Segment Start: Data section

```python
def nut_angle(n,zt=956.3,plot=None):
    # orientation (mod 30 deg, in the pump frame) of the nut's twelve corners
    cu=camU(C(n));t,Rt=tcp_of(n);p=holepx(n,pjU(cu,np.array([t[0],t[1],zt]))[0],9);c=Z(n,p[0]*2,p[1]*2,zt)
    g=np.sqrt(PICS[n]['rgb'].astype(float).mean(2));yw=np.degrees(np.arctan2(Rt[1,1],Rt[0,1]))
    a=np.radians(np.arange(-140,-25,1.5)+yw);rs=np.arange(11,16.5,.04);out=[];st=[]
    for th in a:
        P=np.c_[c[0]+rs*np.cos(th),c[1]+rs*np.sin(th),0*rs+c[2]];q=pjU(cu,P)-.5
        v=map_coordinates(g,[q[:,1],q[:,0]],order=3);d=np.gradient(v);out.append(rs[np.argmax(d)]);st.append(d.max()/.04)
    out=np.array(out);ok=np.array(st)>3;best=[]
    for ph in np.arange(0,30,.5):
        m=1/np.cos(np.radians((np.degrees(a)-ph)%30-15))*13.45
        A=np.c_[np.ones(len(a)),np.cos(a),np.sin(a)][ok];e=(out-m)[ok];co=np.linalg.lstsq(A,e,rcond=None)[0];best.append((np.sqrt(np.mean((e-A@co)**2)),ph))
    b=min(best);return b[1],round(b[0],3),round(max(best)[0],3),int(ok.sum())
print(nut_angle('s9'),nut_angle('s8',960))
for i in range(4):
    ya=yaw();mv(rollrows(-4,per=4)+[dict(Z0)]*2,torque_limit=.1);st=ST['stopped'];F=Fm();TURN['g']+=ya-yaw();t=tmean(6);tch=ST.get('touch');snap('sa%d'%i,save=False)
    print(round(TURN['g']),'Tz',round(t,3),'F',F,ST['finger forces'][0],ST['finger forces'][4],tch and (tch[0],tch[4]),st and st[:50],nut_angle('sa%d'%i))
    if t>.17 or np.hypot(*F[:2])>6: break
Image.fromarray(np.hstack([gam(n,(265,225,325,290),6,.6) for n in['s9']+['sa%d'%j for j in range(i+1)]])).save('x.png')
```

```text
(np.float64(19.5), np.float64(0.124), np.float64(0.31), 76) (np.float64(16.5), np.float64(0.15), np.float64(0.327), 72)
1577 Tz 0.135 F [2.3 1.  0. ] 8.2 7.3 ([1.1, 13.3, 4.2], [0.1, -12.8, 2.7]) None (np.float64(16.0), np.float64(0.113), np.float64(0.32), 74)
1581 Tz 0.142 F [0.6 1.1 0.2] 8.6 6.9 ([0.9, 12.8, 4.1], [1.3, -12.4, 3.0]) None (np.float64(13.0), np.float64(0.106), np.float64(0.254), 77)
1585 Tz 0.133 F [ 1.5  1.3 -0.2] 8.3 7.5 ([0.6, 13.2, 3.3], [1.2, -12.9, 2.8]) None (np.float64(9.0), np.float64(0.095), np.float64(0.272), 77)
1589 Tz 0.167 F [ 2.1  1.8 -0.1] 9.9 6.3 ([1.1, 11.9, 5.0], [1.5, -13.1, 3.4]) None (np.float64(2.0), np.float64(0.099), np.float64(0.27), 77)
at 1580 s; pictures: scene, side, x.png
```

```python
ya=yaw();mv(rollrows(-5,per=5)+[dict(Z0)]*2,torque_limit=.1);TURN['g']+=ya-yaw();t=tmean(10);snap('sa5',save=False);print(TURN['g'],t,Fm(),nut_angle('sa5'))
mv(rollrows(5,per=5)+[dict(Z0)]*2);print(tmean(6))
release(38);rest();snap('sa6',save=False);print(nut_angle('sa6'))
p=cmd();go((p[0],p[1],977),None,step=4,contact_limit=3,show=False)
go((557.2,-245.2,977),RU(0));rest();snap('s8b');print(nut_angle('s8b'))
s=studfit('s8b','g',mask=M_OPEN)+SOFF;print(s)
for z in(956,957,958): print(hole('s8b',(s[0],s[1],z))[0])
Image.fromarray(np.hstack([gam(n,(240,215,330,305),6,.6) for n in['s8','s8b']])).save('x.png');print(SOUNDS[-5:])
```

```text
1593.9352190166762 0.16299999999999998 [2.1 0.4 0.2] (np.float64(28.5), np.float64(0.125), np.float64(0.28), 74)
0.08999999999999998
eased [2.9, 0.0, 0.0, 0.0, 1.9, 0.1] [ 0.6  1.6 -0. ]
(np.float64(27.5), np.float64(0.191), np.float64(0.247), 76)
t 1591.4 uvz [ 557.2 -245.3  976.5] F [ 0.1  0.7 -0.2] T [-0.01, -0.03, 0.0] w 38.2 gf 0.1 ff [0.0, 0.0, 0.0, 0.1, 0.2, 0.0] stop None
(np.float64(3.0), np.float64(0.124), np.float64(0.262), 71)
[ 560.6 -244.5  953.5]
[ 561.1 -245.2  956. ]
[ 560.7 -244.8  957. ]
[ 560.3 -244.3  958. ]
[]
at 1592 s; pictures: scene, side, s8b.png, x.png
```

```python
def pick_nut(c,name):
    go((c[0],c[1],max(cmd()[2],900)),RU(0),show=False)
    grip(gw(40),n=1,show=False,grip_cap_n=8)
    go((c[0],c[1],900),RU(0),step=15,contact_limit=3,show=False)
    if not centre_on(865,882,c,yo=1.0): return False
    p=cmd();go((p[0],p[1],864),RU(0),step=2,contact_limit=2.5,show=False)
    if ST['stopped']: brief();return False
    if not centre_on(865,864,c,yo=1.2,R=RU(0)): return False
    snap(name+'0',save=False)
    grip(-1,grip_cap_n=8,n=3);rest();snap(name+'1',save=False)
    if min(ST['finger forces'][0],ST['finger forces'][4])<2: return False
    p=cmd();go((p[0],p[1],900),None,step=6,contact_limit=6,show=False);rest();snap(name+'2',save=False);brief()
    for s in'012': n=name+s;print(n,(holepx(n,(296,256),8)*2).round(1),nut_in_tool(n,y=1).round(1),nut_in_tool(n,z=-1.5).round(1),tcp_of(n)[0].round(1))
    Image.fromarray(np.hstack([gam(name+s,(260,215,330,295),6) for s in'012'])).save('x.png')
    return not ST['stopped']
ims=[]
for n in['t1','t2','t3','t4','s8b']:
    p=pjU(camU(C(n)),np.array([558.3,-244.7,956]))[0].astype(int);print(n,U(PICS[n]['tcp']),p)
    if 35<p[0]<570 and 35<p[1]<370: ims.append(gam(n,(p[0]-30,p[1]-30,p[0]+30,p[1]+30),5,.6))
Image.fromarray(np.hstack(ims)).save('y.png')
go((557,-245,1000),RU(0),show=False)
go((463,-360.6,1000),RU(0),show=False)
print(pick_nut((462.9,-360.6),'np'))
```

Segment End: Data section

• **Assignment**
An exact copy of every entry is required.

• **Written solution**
```python
def nut_angle(n,zt=956.3,plot=None):
    # orientation (mod 30 deg, in the pump frame) of the nut's twelve corners
    cu=camU(C(n));t,Rt=tcp_of(n);p=holepx(n,pjU(cu,np.array([t[0],t[1],zt]))[0],9);c=Z(n,p[0]*2,p[1]*2,zt)
    g=np.sqrt(PICS[n]['rgb'].astype(float).mean(2));yw=np.degrees(np.arctan2(Rt[1,1],Rt[0,1]))
    a=np.radians(np.arange(-140,-25,1.5)+yw);rs=np.arange(11,16.5,.04);out=[];st=[]
    for th in a:
        P=np.c_[c[0]+rs*np.cos(th),c[1]+rs*np.sin(th),0*rs+c[2]];q=pjU(cu,P)-.5
        v=map_coordinates(g,[q[:,1],q[:,0]],order=3);d=np.gradient(v);out.append(rs[np.argmax(d)]);st.append(d.max()/.04)
    out=np.array(out);ok=np.array(st)>3;best=[]
    for ph in np.arange(0,30,.5):
        m=1/np.cos(np.radians((np.degrees(a)-ph)%30-15))*13.45
        A=np.c_[np.ones(len(a)),np.cos(a),np.sin(a)][ok];e=(out-m)[ok];co=np.linalg.lstsq(A,e,rcond=None)[0];best.append((np.sqrt(np.mean((e-A@co)**2)),ph))
    b=min(best);return b[1],round(b[0],3),round(max(best)[0],3),int(ok.sum())
print(nut_angle('s9'),nut_angle('s8',960))
for i in range(4):
    ya=yaw();mv(rollrows(-4,per=4)+[dict(Z0)]*2,torque_limit=.1);st=ST['stopped'];F=Fm();TURN['g']+=ya-yaw();t=tmean(6);tch=ST.get('touch');snap('sa%d'%i,save=False)
    print(round(TURN['g']),'Tz',round(t,3),'F',F,ST['finger forces'][0],ST['finger forces'][4],tch and (tch[0],tch[4]),st and st[:50],nut_angle('sa%d'%i))
    if t>.17 or np.hypot(*F[:2])>6: break
Image.fromarray(np.hstack([gam(n,(265,225,325,290),6,.6) for n in['s9']+['sa%d'%j for j in range(i+1)]])).save('x.png')
```

```text
(np.float64(19.5), np.float64(0.124), np.float64(0.31), 76) (np.float64(16.5), np.float64(0.15), np.float64(0.327), 72)
1577 Tz 0.135 F [2.3 1.  0. ] 8.2 7.3 ([1.1, 13.3, 4.2], [0.1, -12.8, 2.7]) None (np.float64(16.0), np.float64(0.113), np.float64(0.32), 74)
1581 Tz 0.142 F [0.6 1.1 0.2] 8.6 6.9 ([0.9, 12.8, 4.1], [1.3, -12.4, 3.0]) None (np.float64(13.0), np.float64(0.106), np.float64(0.254), 77)
1585 Tz 0.133 F [ 1.5  1.3 -0.2] 8.3 7.5 ([0.6, 13.2, 3.3], [1.2, -12.9, 2.8]) None (np.float64(9.0), np.float64(0.095), np.float64(0.272), 77)
1589 Tz 0.167 F [ 2.1  1.8 -0.1] 9.9 6.3 ([1.1, 11.9, 5.0], [1.5, -13.1, 3.4]) None (np.float64(2.0), np.float64(0.099), np.float64(0.27), 77)
at 1580 s; pictures: scene, side, x.png
```

```python
ya=yaw();mv(rollrows(-5,per=5)+[dict(Z0)]*2,torque_limit=.1);TURN['g']+=ya-yaw();t=tmean(10);snap('sa5',save=False);print(TURN['g'],t,Fm(),nut_angle('sa5'))
mv(rollrows(5,per=5)+[dict(Z0)]*2);print(tmean(6))
release(38);rest();snap('sa6',save=False);print(nut_angle('sa6'))
p=cmd();go((p[0],p[1],977),None,step=4,contact_limit=3,show=False)
go((557.2,-245.2,977),RU(0));rest();snap('s8b');print(nut_angle('s8b'))
s=studfit('s8b','g',mask=M_OPEN)+SOFF;print(s)
for z in(956,957,958): print(hole('s8b',(s[0],s[1],z))[0])
Image.fromarray(np.hstack([gam(n,(240,215,330,305),6,.6) for n in['s8','s8b']])).save('x.png');print(SOUNDS[-5:])
```

```text
1593.9352190166762 0.16299999999999998 [2.1 0.4 0.2] (np.float64(28.5), np.float64(0.125), np.float64(0.28), 74)
0.08999999999999998
eased [2.9, 0.0, 0.0, 0.0, 1.9, 0.1] [ 0.6  1.6 -0. ]
(np.float64(27.5), np.float64(0.191), np.float64(0.247), 76)
t 1591.4 uvz [ 557.2 -245.3  976.5] F [ 0.1  0.7 -0.2] T [-0.01, -0.03, 0.0] w 38.2 gf 0.1 ff [0.0, 0.0, 0.0, 0.1, 0.2, 0.0] stop None
(np.float64(3.0), np.float64(0.124), np.float64(0.262), 71)
[ 560.6 -244.5  953.5]
[ 561.1 -245.2  956. ]
[ 560.7 -244.8  957. ]
[ 560.3 -244.3  958. ]
[]
at 1592 s; pictures: scene, side, s8b.png, x.png
```

```python
def pick_nut(c,name):
    go((c[0],c[1],max(cmd()[2],900)),RU(0),show=False)
    grip(gw(40),n=1,show=False,grip_cap_n=8)
    go((c[0],c[1],900),RU(0),step=15,contact_limit=3,show=False)
    if not centre_on(865,882,c,yo=1.0): return False
    p=cmd();go((p[0],p[1],864),RU(0),step=2,contact_limit=2.5,show=False)
    if ST['stopped']: brief();return False
    if not centre_on(865,864,c,yo=1.2,R=RU(0)): return False
    snap(name+'0',save=False)
    grip(-1,grip_cap_n=8,n=3);rest();snap(name+'1',save=False)
    if min(ST['finger forces'][0],ST['finger forces'][4])<2: return False
    p=cmd();go((p[0],p[1],900),None,step=6,contact_limit=6,show=False);rest();snap(name+'2',save=False);brief()
    for s in'012': n=name+s;print(n,(holepx(n,(296,256),8)*2).round(1),nut_in_tool(n,y=1).round(1),nut_in_tool(n,z=-1.5).round(1),tcp_of(n)[0].round(1))
    Image.fromarray(np.hstack([gam(name+s,(260,215,330,295),6) for s in'012'])).save('x.png')
    return not ST['stopped']
ims=[]
for n in['t1','t2','t3','t4','s8b']:
    p=pjU(camU(C(n)),np.array([558.3,-244.7,956]))[0].astype(int);print(n,U(PICS[n]['tcp']),p)
    if 35<p[0]<570 and 35<p[1]<370: ims.append(gam(n,(p[0]-30,p[1]-30,p[0]+30,p[1]+30),5,.6))
Image.fromarray(np.hstack(ims)).save('y.png')
go((557,-245,1000),RU(0),show=False)
go((463,-360.6,1000),RU(0),show=False)
print(pick_nut((462.9,-360.6),'np'))
```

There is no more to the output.